Ravel’s “La Valse” is a back-handed compliment to the Viennese waltz. Although conceived before World War I, it was composed after the war, in which Ravel fought and lost many friends. What might have been celebratory was now something else, a deconstructed waltz that suggests a culture pulling apart and falling to pieces. Although Ravel maintained the waltz rhythm throughout, the composition increasingly becomes a demented waltz maybe only a Zelda Fitzgerald in the South of France would be able to dance. The BSO played it in full panic-mode, ending its season on a frenzied note.
The night ended not with music but with a ritual farewell. Three members of the organization, two violists, Robert Barnes and Kazuko Matsusaka, and the orchestra’s assistant librarian, John Perkel, were retiring. They were sent off with an ovation that is usually reserved for superstars. The audience’s fervor demonstrated how much it loves its orchestra.
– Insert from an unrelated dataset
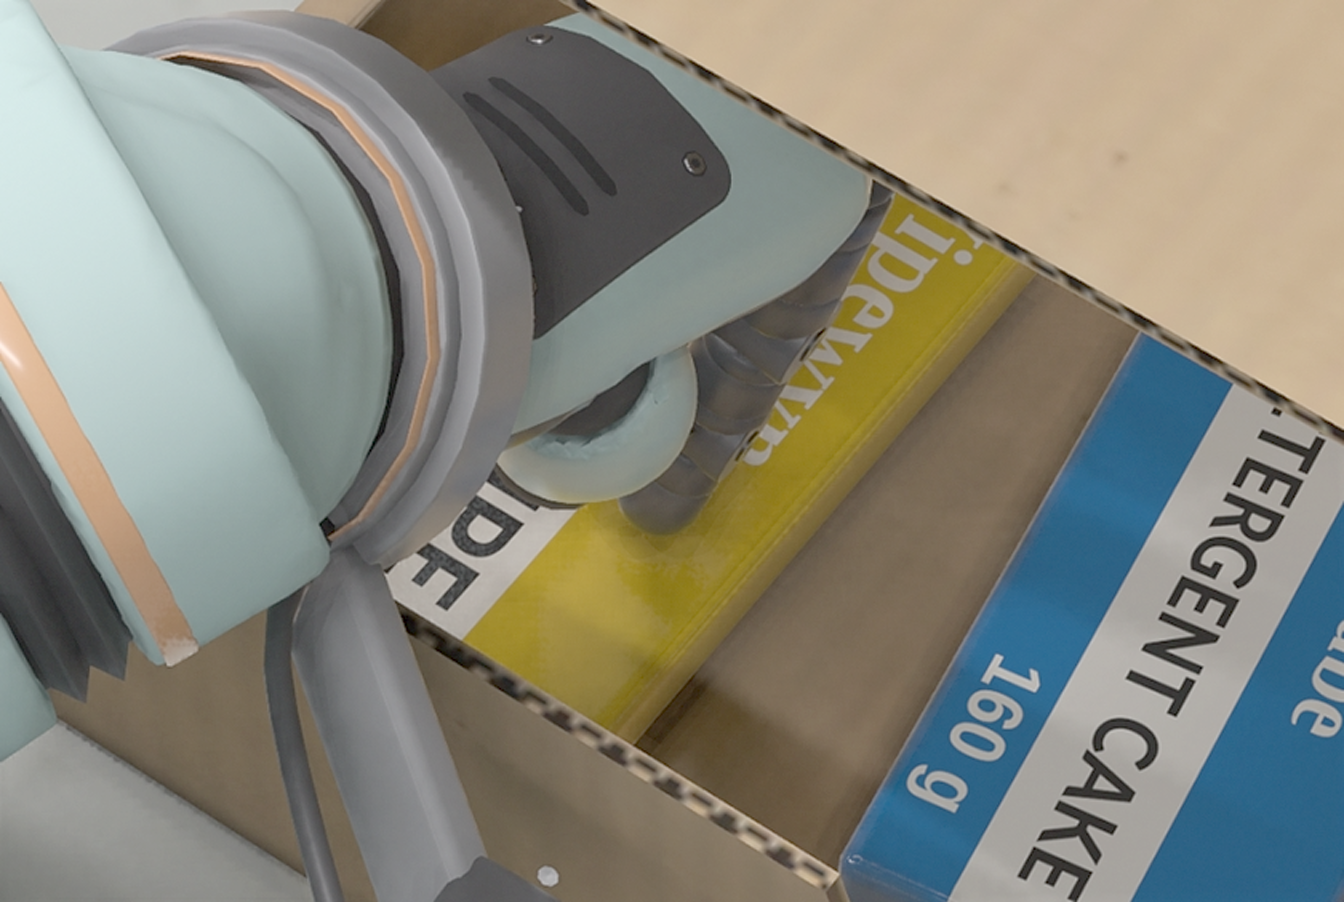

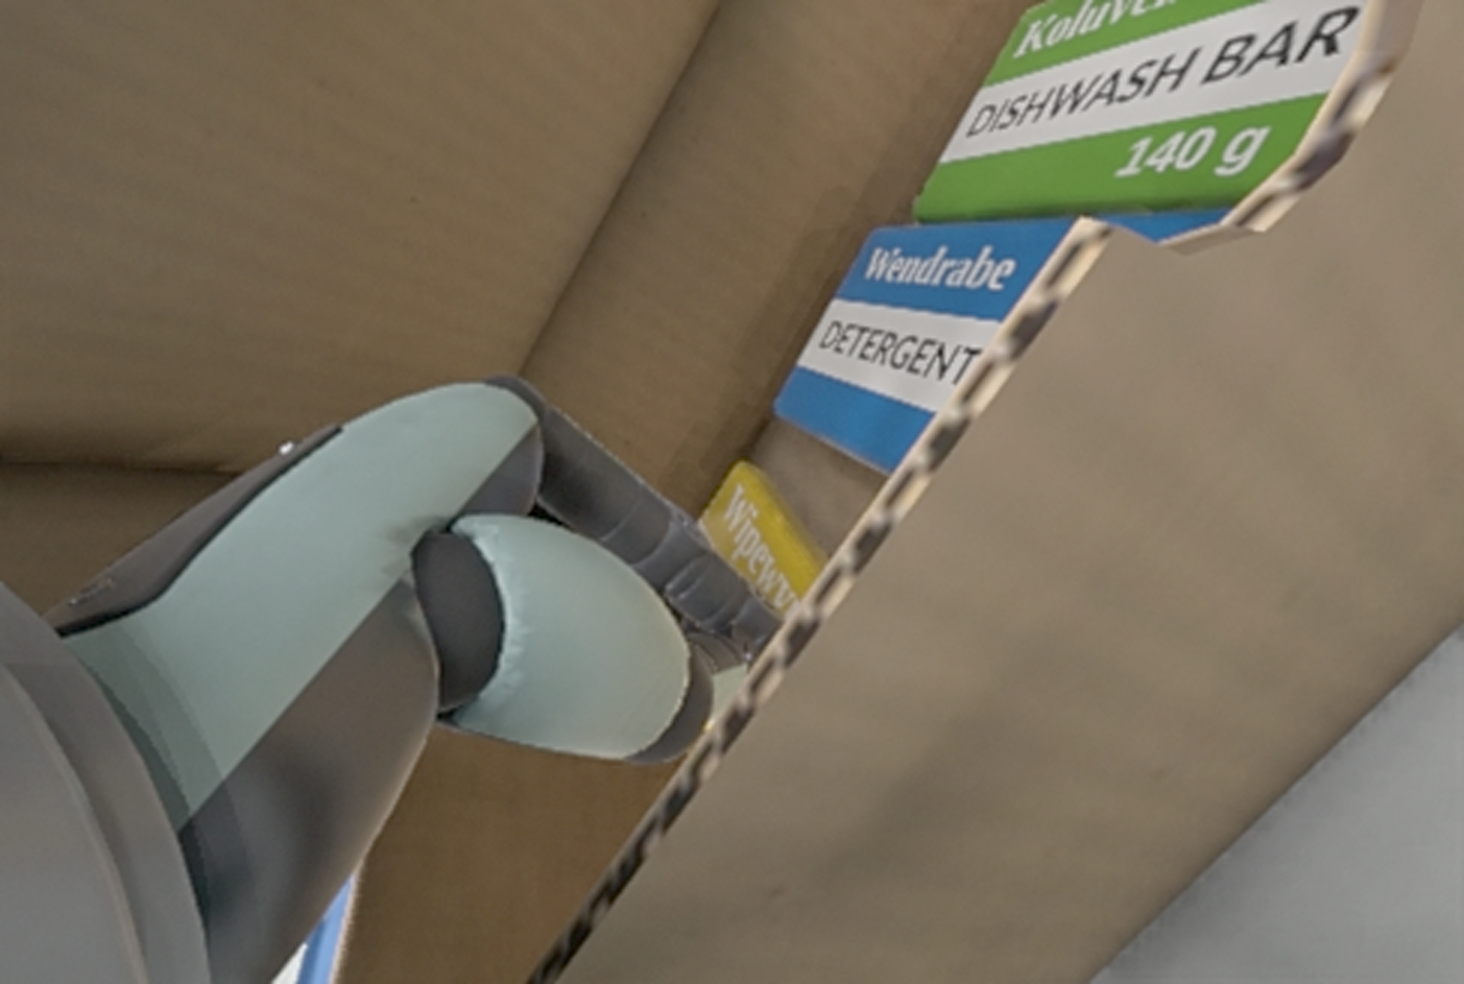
The BSO has announced its 2016/17 season, and, yes, Kristine Opolais will sing again at the final concert, this time the vocal part of Mahler’s Symphony No. 4. In terms of opera, the orchestra will play two complete works, Bartok’s “Bluebeard’s Castle,” led by Charles Dutoit in late October; and – a really big deal – Strauss’s “Der Rosenkavalier” for two performances on Sept. 29 and Oct. 1. Led by Maestro Nelsons, it will feature Renee Fleming, Erin Morley, Susan Graham and Franz Hawlata, big league singers. There will be more vocal music, including Brahms’s “A German Requiem,” Bach’s “Mass in B minor” and Mozart’s “Requiem.” For the full schedule, visit the BSO’s website at bso.org.